Dynamic analysis of rectangular plate structures with arbitrary edge supports subjected to harmonic point excitation force or enforced boundary displacement

Abstract eng:
Rectangular plates with different kinds of attachments and/or various openings are main constitutive parts of almost all engineering structures, e.g. aircrafts, bridges, buildings, ships, offshore structures, etc. Therefore, an assessment of their natural and forced dynamic responses is generally very important for safe and rational structural design. In this paper, an overview of different vibration problems inherent to rectangular plate structures and considered in the recent references published by the authors, that can be solved by the energy based assumed mode method is presented.
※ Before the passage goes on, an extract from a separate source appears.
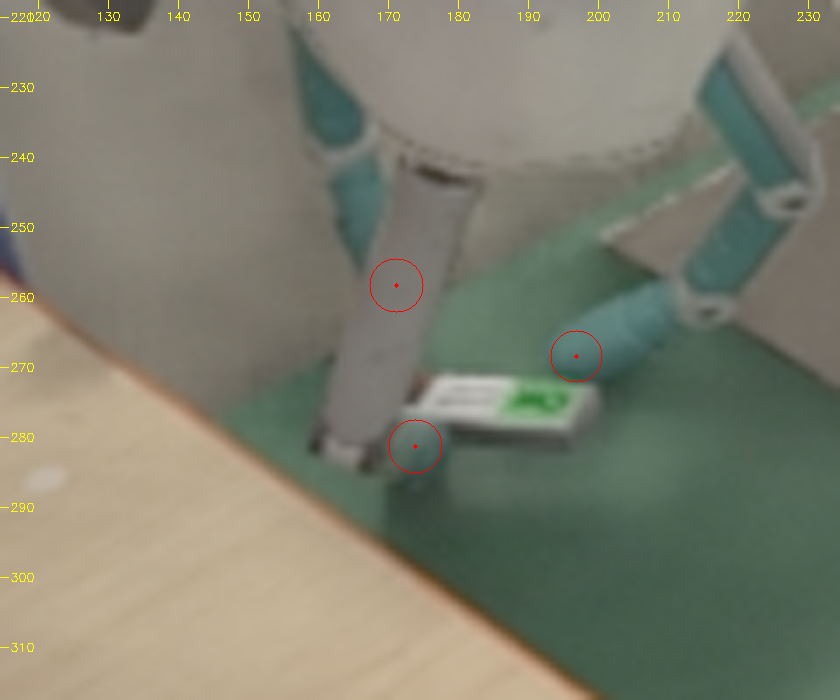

The concept of assumed mode method is briefly described together with application of the mode superposition method to forced response assessment. Mindlin theory is applied for plate and Timoshenko beam theory for stiffeners and carlings. Lagrange’s equation of motion is used to formulate an eigenvalue problem represented with a multi-degree-of-freedom system equation. Characteristic orthogonal polynomials having the properties of Timoshenko beam functions and satisfying the specified edge constraints are used as approximation functions. Rectangular plate structures subjected to harmonic point excitation force or boundary displacement loading are considered. Comparisons of the results with general Finite Element (FE) software are included, and very good agreement is obtained.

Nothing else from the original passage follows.